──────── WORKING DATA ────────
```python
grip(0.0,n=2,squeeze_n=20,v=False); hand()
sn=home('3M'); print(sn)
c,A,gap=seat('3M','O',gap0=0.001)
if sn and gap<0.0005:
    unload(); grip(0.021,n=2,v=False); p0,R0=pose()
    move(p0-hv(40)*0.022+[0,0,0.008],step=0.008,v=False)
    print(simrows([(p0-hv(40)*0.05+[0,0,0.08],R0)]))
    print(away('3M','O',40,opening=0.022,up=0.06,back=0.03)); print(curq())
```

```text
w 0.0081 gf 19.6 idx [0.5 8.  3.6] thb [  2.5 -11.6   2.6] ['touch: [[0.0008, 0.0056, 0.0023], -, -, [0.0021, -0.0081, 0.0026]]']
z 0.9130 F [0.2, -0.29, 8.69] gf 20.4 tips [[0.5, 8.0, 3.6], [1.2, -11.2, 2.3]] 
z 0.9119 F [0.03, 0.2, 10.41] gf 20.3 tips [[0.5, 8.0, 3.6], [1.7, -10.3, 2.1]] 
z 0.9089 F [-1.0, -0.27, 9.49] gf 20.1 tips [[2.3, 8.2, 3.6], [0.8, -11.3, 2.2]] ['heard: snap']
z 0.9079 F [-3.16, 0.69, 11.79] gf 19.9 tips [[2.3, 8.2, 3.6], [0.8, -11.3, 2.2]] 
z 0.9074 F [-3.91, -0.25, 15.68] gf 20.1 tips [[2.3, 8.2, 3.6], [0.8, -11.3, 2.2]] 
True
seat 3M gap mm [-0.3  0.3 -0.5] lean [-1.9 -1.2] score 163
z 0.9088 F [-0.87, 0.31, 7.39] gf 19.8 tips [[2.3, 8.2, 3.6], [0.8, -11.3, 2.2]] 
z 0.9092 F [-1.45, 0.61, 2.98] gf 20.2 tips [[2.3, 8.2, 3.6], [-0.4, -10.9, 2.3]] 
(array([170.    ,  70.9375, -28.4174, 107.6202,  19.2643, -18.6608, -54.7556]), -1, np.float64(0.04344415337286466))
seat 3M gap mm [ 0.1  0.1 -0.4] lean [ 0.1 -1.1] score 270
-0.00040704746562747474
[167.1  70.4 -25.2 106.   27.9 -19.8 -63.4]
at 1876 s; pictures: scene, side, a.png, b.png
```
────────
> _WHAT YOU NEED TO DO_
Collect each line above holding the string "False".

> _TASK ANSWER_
grip(0.0,n=2,squeeze_n=20,v=False); hand()
    unload(); grip(0.021,n=2,v=False); p0,R0=pose()
    move(p0-hv(40)*0.022+[0,0,0.008],step=0.008,v=False)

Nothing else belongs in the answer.